Fact check: Reform UK’s NHS policy and Labour’s free breakfast clubs pledge
This roundup of claims has been compiled by Full Fact, the UK’s largest fact checking charity working to find, expose and counter the harms of bad information.
Is Labour right to claim Reform UK would ‘scrap the NHS’?
Ahead of this week’s local elections in England, the Labour party repeatedly claimed that Reform UK will make voters pay to use the NHS, or that it intends to “scrap the NHS” altogether. Labour also quoted specific prices that it suggested people would have to pay for healthcare under a Reform UK government, such as £129 for a GP visit or £10,958 to have an appendix removed.
We’ve seen these claims posted on the Labour party’s official social media channels, and by the health secretary, various MPs, local Labour groups and local government councillors.
The figures quoted by Labour, supposedly of the prices people might pay for healthcare under Reform UK, are Labour’s own. This is not made clear in many of the Labour posts that shared the figures.

Reform UK has said it is committed to keeping the NHS free at the point of delivery, as stated in its 2024 election manifesto. And in a social media post last month it said “Reform will never charge you to use the NHS”.
Labour, though, has pointed to various comments made by Reform UK leader Nigel Farage, including recently, in which he has suggested he is open to considering other funding models for the NHS. In March, for example, while again saying he believed the service should be free at the point of delivery, Mr Farage reportedly told the BBC: “Everyone knows we are not getting value, let’s re-examine the whole funding model and find a way that’s more efficient.”
And speaking on April 18, Mr Farage addressed Labour’s claims head on, saying: “On the NHS, they’re putting out literature saying ‘Vote Reform and they’ll charge you fifteen grand for a hip replacement’. We’ve never ever, ever suggested anything other than the NHS should be free.”
Currently, the vast majority of funding for the NHS in England comes from general taxation and National Insurance contributions. A small proportion – around 1% – of the Department of Health and Social Care’s budget comes from patient charges, such as for prescriptions and dental treatment.
Is the government on course to provide free breakfast clubs in every primary school?
At Prime Minister’s Questions on Wednesday April 30, Prime Minister Sir Keir Starmer said the government had opened the first 750 free breakfast clubs across the country, and that “there will be many more to come”.
This refers to a commitment in Labour’s 2024 general election manifesto, which promised: “We will support families with children by introducing free breakfast clubs in every primary school.” It relates to primary schools in England, as education is devolved in Wales, Scotland and Northern Ireland, and will require schools to offer free breakfasts to pupils and 30 minutes of childcare before lessons begin.
It’s true that in April the government launched a pilot programme involving some 750 schools in England, as the Prime Minister said. But a timeframe for the rollout to all primary schools across England has not yet been confirmed.

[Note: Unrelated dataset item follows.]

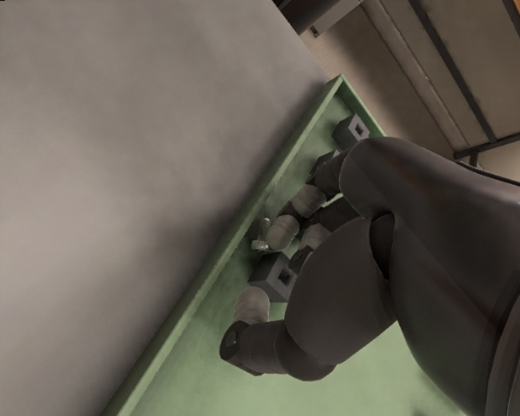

Some teaching unions have raised concerns that the £30 million in funding for the pilot programme is not sufficient, while the Institute for Fiscal Studies estimated in June 2024 that £315 million, the cost of the entire scheme according to Labour’s manifesto, may not be enough to fund a full rollout, depending on pupil uptake and the model of breakfast club the government ultimately chooses.
Paul Whiteman, general secretary at school leaders’ union NAHT, told Full Fact: “While we welcome the intentions behind the programme, the initial feedback we are hearing from many school leaders participating in the pilot is that the funding just isn’t sufficient.
“At a time when school budgets are already stretched, most can ill-afford to subsidise this shortfall.”
But ministers have insisted that there will be enough funding to ensure every state-funded primary school gets a free breakfast club.
Full Fact is monitoring progress on this and other pledges on our Government Tracker.